Many observers had expected a final nail in the coffin in the shape of the cancellation of the Geneva show, as the coronavirus impact focussed in on Switzerland, but by Wednesday, the show’s organizers were adamant that it would go ahead. Even so, it will be a shade of its former self as many big manufacturers have already pulled out.

No shows include Cadillac, Ford, Jaguar, Lamborghini, Land Rover, Mitsubishi, Nissan, Peugeot, Citroen, Opel, Vauxhall, Subaru, Tata, Tesla, and Volvo. But these decliners had already decided to miss Geneva months ago, because even the other traditional big car shows like Detroit, and biennial Frankfurt and Paris, have lost their lustre because of the expense, and having been undermined by more effective ways of marketing. Now only companies with a brand new vehicle to hype will bother to pay the huge cost of attendance.

Not everybody is saying the sky is falling on the European auto industry.

David Bailey, Professor of Business Economics at the Birmingham Business School, reminds us that despite all the bad news, the long-term future of the automotive industry will be positive, as it transforms itself from traditional ICE and embraces the electric age.

Regulation driven
“I know we’ve heard all this before, but 2020 really is a big year for electric cars. We will see more change in the next 15 years than in the previous 100. Admittedly this is driven by EU regulations, but considerable technical change is coming. In my view we are in year zero of the transformation of the motor industry,” Bailey said.

New electric cars at the show include the Fiat 500 EV, BMW i4 and Renault subsidiary Dacia’s EV. Mainstream ICE debutants are the Hyundai i20 small hatchback, Kia Sorento SUV, Mercedes E class sedan, and a small SUV from Toyota.
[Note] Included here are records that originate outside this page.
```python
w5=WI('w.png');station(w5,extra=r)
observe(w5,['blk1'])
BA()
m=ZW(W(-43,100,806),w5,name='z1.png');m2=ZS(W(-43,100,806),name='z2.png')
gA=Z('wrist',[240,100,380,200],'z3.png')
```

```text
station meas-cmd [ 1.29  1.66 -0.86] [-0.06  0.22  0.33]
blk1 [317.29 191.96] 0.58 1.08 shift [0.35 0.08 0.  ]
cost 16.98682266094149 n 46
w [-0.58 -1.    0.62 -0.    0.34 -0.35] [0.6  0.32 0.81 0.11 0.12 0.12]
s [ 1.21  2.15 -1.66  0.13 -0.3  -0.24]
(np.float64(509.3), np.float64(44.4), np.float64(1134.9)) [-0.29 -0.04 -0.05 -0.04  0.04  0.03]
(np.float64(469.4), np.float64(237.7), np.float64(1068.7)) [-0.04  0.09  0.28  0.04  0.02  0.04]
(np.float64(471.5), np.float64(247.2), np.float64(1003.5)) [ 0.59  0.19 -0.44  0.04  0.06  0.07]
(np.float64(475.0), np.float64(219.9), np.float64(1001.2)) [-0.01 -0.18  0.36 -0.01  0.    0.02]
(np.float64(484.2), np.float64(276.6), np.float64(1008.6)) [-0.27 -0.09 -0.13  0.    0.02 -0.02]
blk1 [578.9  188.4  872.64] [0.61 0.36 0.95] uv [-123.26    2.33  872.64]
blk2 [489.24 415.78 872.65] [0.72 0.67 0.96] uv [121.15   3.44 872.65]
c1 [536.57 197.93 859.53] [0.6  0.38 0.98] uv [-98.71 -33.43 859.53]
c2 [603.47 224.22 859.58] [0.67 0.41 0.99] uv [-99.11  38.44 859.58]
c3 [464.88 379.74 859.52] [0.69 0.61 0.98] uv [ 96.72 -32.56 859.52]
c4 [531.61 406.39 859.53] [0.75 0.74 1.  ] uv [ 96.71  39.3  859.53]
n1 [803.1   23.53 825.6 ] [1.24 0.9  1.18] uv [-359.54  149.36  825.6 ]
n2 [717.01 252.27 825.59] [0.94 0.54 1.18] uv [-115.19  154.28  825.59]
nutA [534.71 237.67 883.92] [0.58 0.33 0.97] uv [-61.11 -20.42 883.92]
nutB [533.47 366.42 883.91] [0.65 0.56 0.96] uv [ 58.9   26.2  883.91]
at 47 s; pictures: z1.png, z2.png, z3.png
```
Bailey conceded that the industry is a long way off a tipping point when electric vehicles dominate traditional ones, but battery costs are falling as manufacturers scale up production. Bailey doesn’t expect any corporate fatalities as EU CO2 rules tighten. There will be more mega mergers, like the one currently being worked out by Groupe PSA of France and Fiat Chrysler Automobiles. Expect more collaboration to cut costs.

Professor Ferdinand Dudenhoeffer, director of Germany’s Center for Automotive Research (CAR), tries hard to find some positives, and sees some.

“The climate in Geneva will be frosty, not to say extremely frosty. The coronavirus has paralyzed the world’s most important car market, China. The global economic situation and the situation in the auto industry are characterized by high risks,” Dudenhoeffer said.

“Everything could have gone so well for Geneva as electromobility is kicking off in Europe this year, but the missing exhibitors take away the show’s lustre. The exhibition halls will have to be padded with bistro stands, tier manufacturers and old-timer replicas in order to cover up the empty impression,” Dudenhoeffer said.

Germany in danger
Problems in China are especially dangerous for the German industry, which earns about 40% of its profits there.

“This makes clear that 2020 will be a very difficult year for the German industry,” he said. 

Even if the show goes ahead, there is the possibility that climate change protest group Extinction Rebellion might be planning a visit. The group put on demonstrations at last month’s Brussels auto show.